Впрочем, элита была не единственной темой разговоров. Особенно много говорили о благотворительности, добре, борьбе со злом. Волохов поначалу – о святая простота! – вообще не понимал, зачем это нужно, и лишь затем вывел для себя ответ: повторение банальностей не бывает бескорыстным, человек прислоняется к общеизвестному, чтобы после десяти бесспорных тезисов осторожно внедрить свой спорный, а то и неверный, но уже привязанный к ним намертво, хитрым ходом выведенный из общепринятого. В качестве бесспорного прикрытия брались так называемые общечеловеческие ценности, против которых, казалось бы, уж никак спорить нельзя – тотчас попадешь в людоеды. Окуджаву в кругу ЖД любили именно за такие проповеди – давайте восклицать, друг другом восхищаться, возьмемся за руки, друзья, а кто не хочет с нами браться за руки – тому мы никогда уже не подадим ни руки, ни надежды, ни милостыни. Присвоим человеческое, чтобы тем верней утвердить свое нечеловеческое; в среду, расслабленную гуманизмом и дружеством, осторожно внедрим свою власть – а любого, кто не желает поклоняться ей, запишем в сатрапы безумного султана. Бедный Окуджава, он так и не понимал, что они с ним сделали, а когда понял – года не прожил! Как он сам ненавидел собственный призыв взяться за руки, как отрекся от него под конец – но никто уже не хотел этого слышать…

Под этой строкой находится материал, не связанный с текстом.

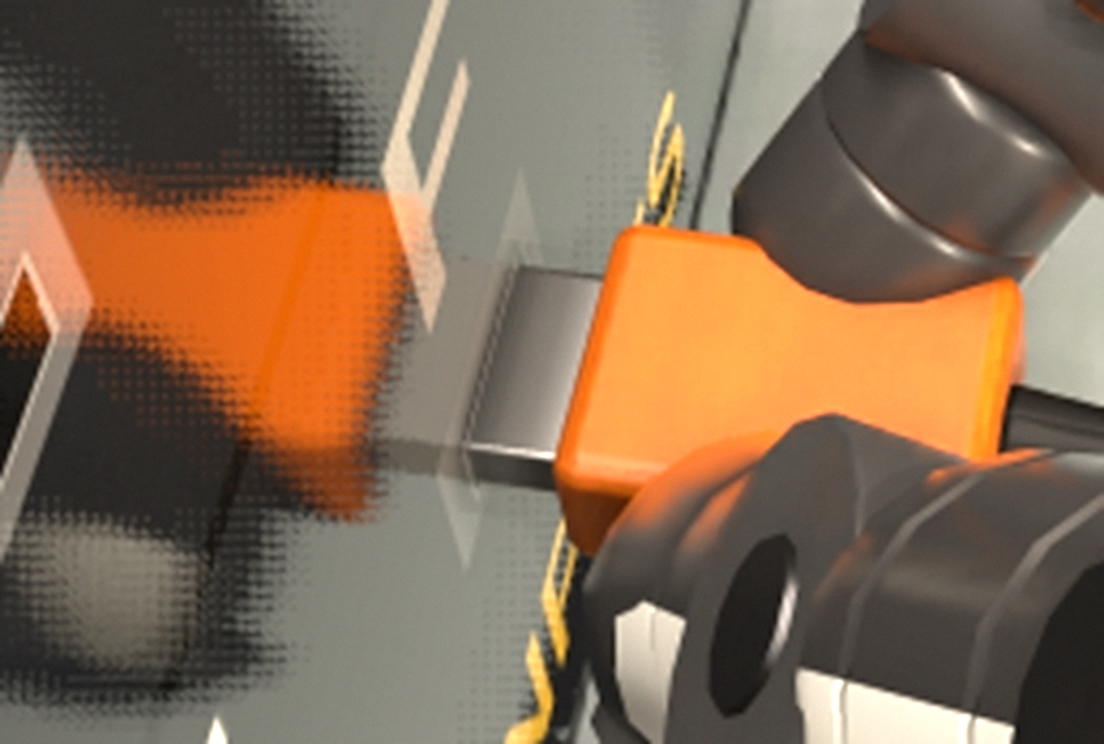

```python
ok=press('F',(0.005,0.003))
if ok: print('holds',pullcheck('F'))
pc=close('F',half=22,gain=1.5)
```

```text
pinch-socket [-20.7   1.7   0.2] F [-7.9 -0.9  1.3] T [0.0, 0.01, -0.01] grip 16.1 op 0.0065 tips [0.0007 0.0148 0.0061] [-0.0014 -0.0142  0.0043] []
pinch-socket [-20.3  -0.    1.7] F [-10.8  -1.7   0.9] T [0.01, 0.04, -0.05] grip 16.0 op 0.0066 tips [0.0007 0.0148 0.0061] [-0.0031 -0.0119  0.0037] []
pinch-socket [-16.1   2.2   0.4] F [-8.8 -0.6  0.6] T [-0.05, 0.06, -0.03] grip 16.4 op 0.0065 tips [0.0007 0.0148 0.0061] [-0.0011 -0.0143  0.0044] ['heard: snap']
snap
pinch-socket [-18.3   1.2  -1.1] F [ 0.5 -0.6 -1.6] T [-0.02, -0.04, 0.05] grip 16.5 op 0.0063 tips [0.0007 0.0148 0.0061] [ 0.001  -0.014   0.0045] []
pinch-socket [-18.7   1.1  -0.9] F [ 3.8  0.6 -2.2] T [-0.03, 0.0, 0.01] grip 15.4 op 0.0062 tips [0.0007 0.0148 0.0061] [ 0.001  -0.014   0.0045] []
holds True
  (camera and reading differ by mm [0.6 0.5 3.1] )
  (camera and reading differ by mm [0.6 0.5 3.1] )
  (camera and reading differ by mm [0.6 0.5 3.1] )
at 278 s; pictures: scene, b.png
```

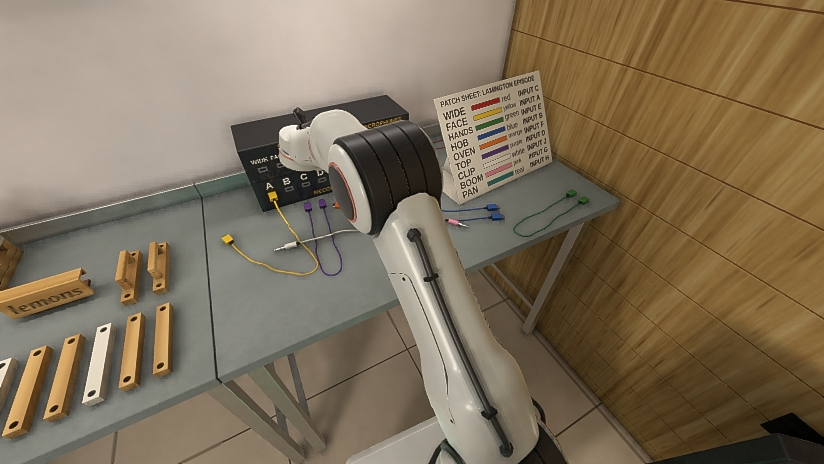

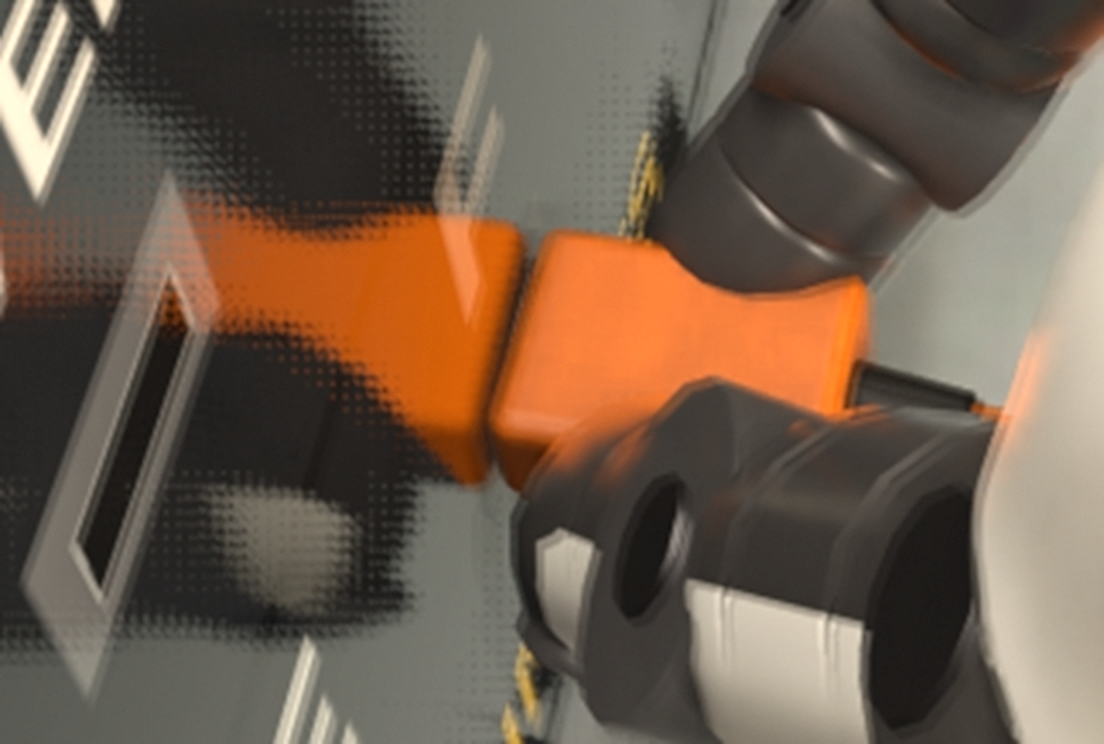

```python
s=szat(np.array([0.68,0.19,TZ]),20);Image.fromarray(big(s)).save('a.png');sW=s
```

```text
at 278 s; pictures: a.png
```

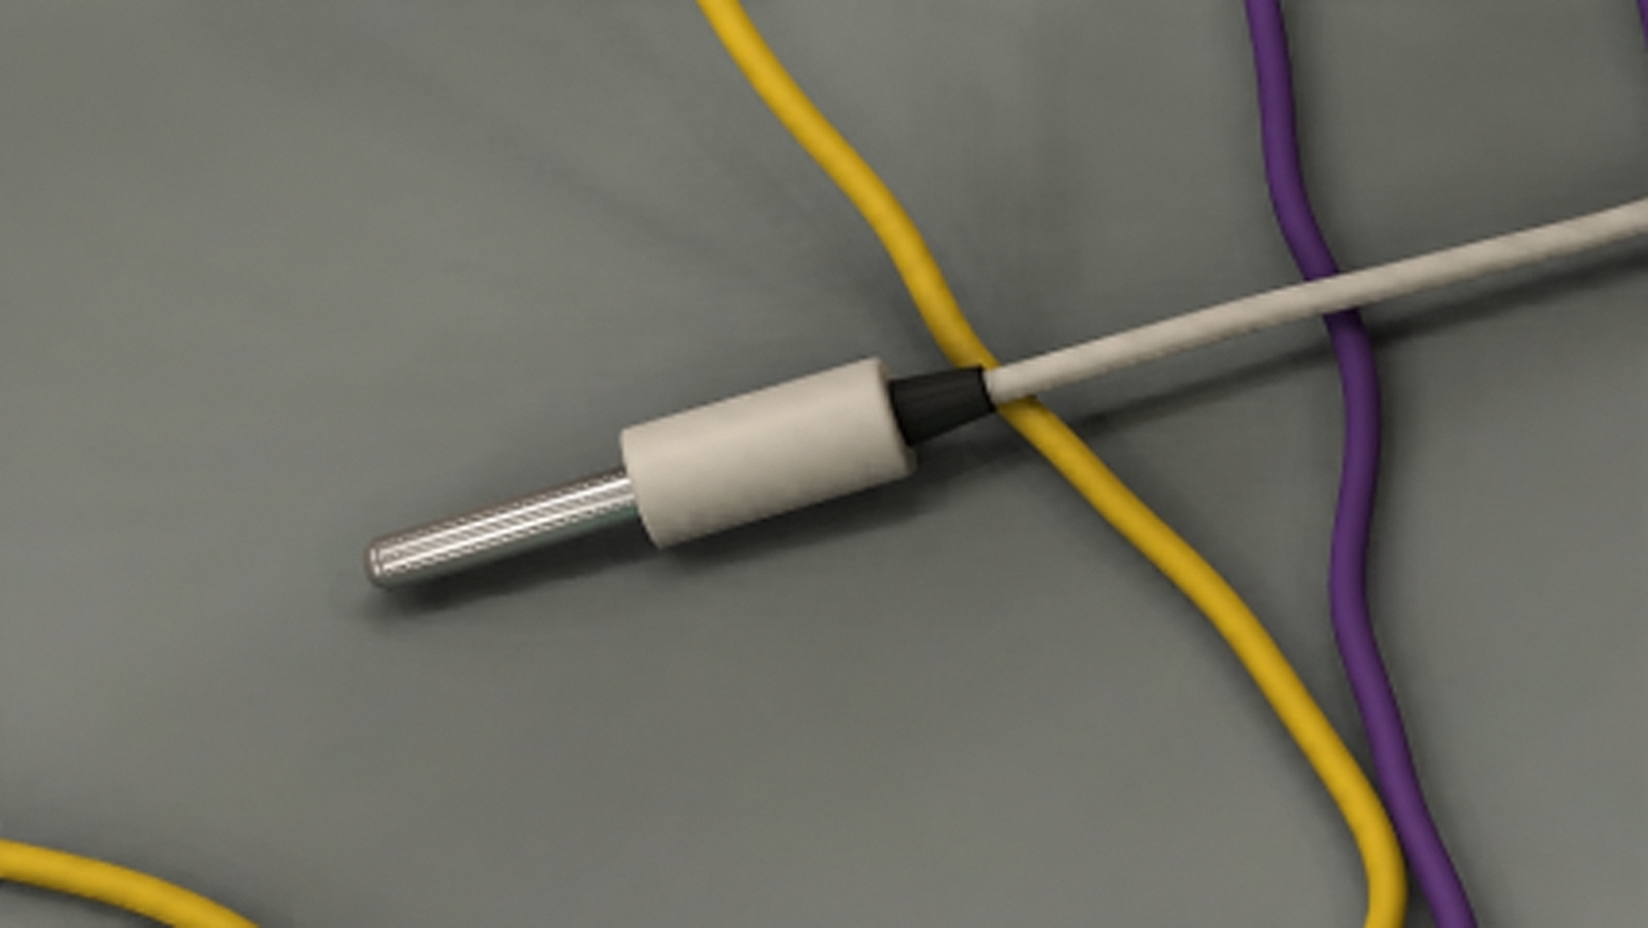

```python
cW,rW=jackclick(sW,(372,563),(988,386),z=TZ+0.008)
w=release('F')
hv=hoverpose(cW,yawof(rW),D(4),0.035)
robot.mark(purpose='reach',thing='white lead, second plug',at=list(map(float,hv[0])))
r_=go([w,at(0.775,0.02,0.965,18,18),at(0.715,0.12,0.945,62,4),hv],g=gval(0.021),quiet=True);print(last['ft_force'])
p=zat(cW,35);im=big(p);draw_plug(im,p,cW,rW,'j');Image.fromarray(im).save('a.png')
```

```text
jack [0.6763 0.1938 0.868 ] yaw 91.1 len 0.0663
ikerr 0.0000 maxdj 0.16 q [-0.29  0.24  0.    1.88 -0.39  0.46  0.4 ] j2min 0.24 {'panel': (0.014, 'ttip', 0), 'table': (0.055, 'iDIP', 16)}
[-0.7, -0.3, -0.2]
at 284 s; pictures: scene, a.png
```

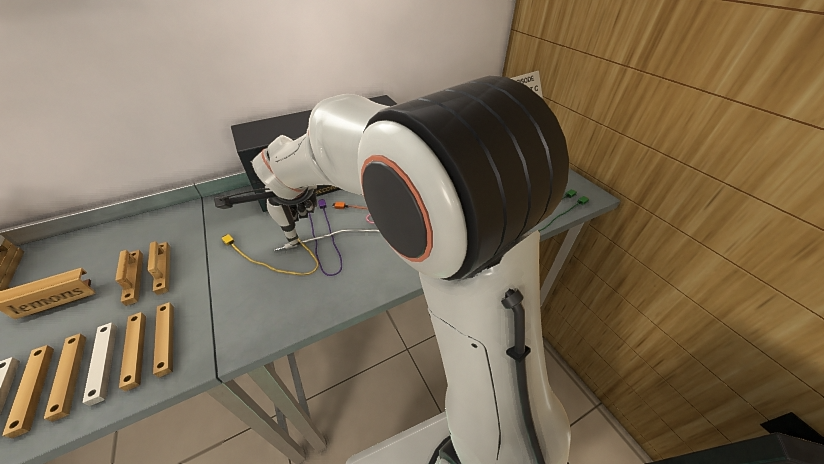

Разговор поначалу зашел о Милошевиче, недавно умершем. Хазары радовались смерти Милошевича, не особенно даже стесняясь. Хорошо говорить о мертвых, прощать их, видеть в мертвом враге человека – было в этом кругу не принято. Волохов подумал, что для идентификации собеседника в качестве хазара совершенно достаточно трех признаков: ненависти к Милошевичу (или к столь же мертвому Арафату), любви к семиотике и Лоцману, а на закуску – широковещательного, чрезмерного почтения к благотворительности. Были и иные признаки, типа характерной манеры спорить, мгновенно смешивающей собеседника с дерьмом, или столь же преувеличенной любви к своим, соумышленникам, единоучастникам (солнце мое, сердце мое! Не болит ли головка? Не жмет ли здесь, здесь и здесь?) – но это уж, что называется, интонация, а Волохова больше занимали смыслы. Например, насчет благотворительности он уже смекнул. Благотворительность нужна была для того, чтобы скомпрометировать государство, лишний раз продемонстрировав его жестокость и недееспособность, – а атака на государство нужна была, чтобы переломить стране хребет; и когда после Милошевича сразу перескочили на помощь убогим – Волохов радостно подобрался: наглядности было выше крыши, он угадал.